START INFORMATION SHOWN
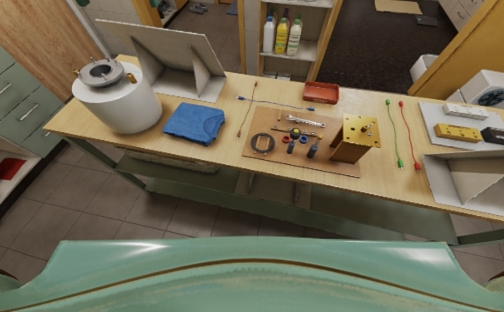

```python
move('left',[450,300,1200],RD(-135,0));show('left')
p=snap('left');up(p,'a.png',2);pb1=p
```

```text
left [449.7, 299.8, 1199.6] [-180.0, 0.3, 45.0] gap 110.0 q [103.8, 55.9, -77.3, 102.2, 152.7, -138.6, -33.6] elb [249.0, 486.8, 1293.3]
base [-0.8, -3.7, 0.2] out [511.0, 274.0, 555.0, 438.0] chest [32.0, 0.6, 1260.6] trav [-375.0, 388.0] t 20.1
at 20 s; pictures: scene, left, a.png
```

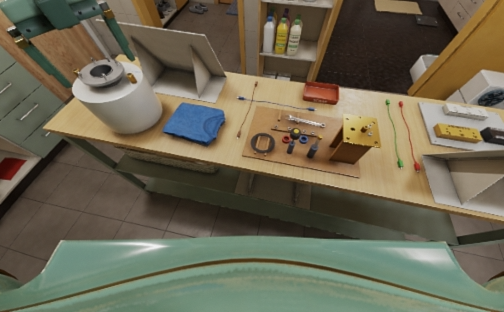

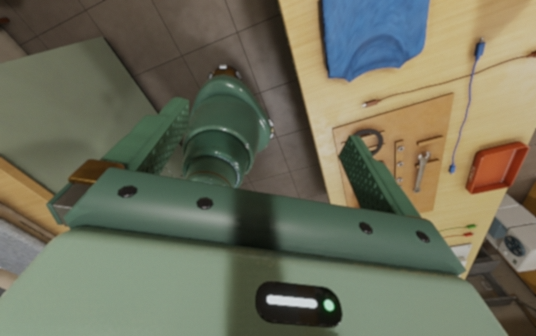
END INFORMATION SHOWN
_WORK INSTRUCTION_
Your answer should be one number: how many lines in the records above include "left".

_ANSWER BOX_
4